Впрочем, зависимость читательского интереса от реалий собственной эпохи не всегда была столь лобовой. Чуть позднее, уже в период разложения советской системы, возросло любопытство интеллектуальной аудитории к краткому царствованию Павла I, обусловленное во многом мистическими исканиями этого рыцарственного самодержца и его связями с европейской масонерией, символы и духовные ценности которой быстро оживали в России, пробивая себе путь сквозь ледяное крошево еще недавно незыблемых глыб советского миросозерцания.

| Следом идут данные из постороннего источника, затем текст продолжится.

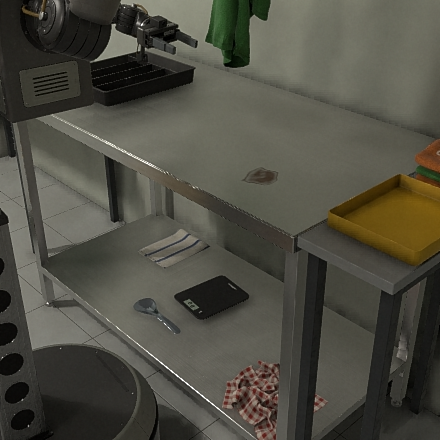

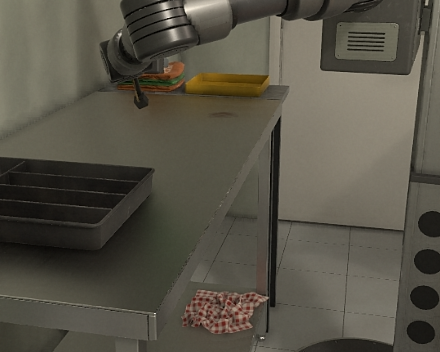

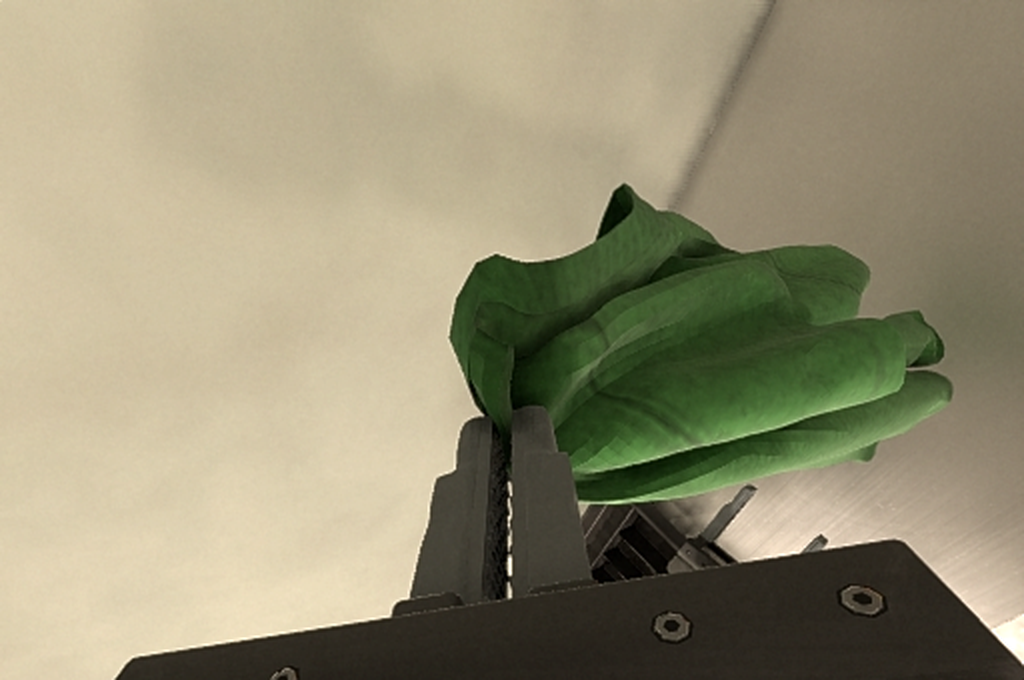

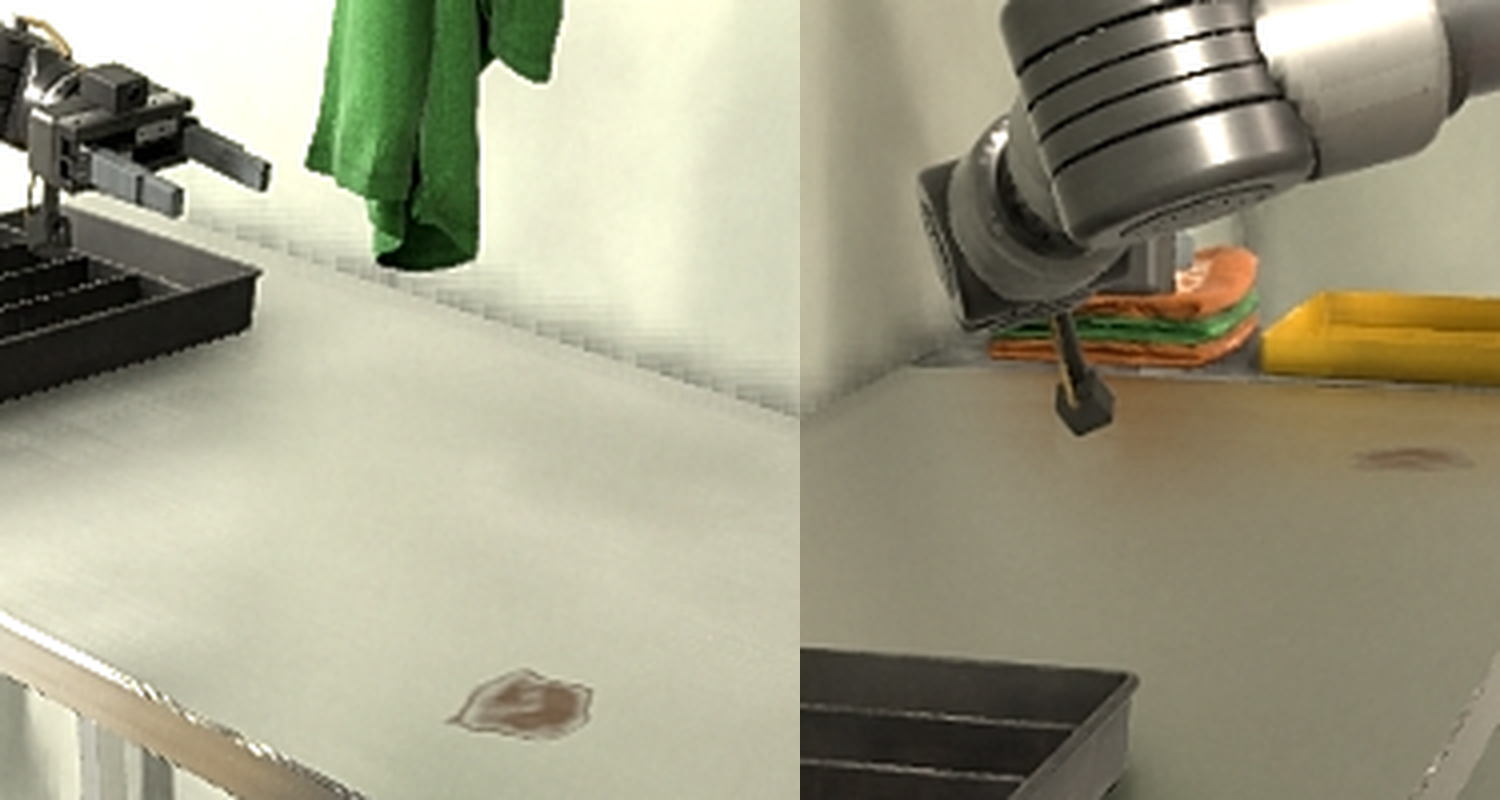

Во всех описанных нами случаях имел место интерес к прошлой исторической эпохе как бы «по аналогии» с настоящим. Однако последние годы подарили нам совершенно уникальную ситуацию. Магнитом притяжения читательского внимания стало не Смутное время и начало утверждения династии Романовых, что легко можно было бы объяснить, основываясь на теории аналогий. Даже сравнительно широкое и открытое празднование 380-летия Дома Романовых, сопровождавшееся выпуском соответствующей исторической литературы и проведением научных конференций, не привлекло читающую публику к истории Смуты. Произошло прямо противоположное: буквально взрыв общественного интереса вызвала эпоха, ничем не напоминавшая день сегодняшний, – царствование императрицы Екатерины II.
Волна интереса к эпохе Екатерины II нарастала медленно, но неуклонно с конца 80-х гг. И вот в 1996 г. в год празднования 200-летия со дня смерти императрицы (абсурдность этого юбилея меня всегда поражала – надо же какая радость: уже 200 лет, как нами не правит Великая Екатерина), внимание публики достигло своего пика. Вышло множество научных и популярных книг, посвященных как самой Екатерине, так и различным аспектам ее царствования, окружению «Северной Минервы», культуре и политике того времени. В России и за рубежом прошла целая цепь научных конференций, вернувших, по удачному выражению академика С.О. Шмидта, Екатерине звание Великой в глазах потомства. Ни один научный или научно-популярный журнал не обошелся без подборки материалов, связанных с историей ее правления. Если лет 10 назад специалисты по истории России XVIII столетия могли пересчитать друг друга по пальцам, то сейчас в одну Екатерининскую эпоху ринулись уже не десятки, а сотни авторов, еще недавно писавших на темы очень далёкие от «золотого века российского дворянства».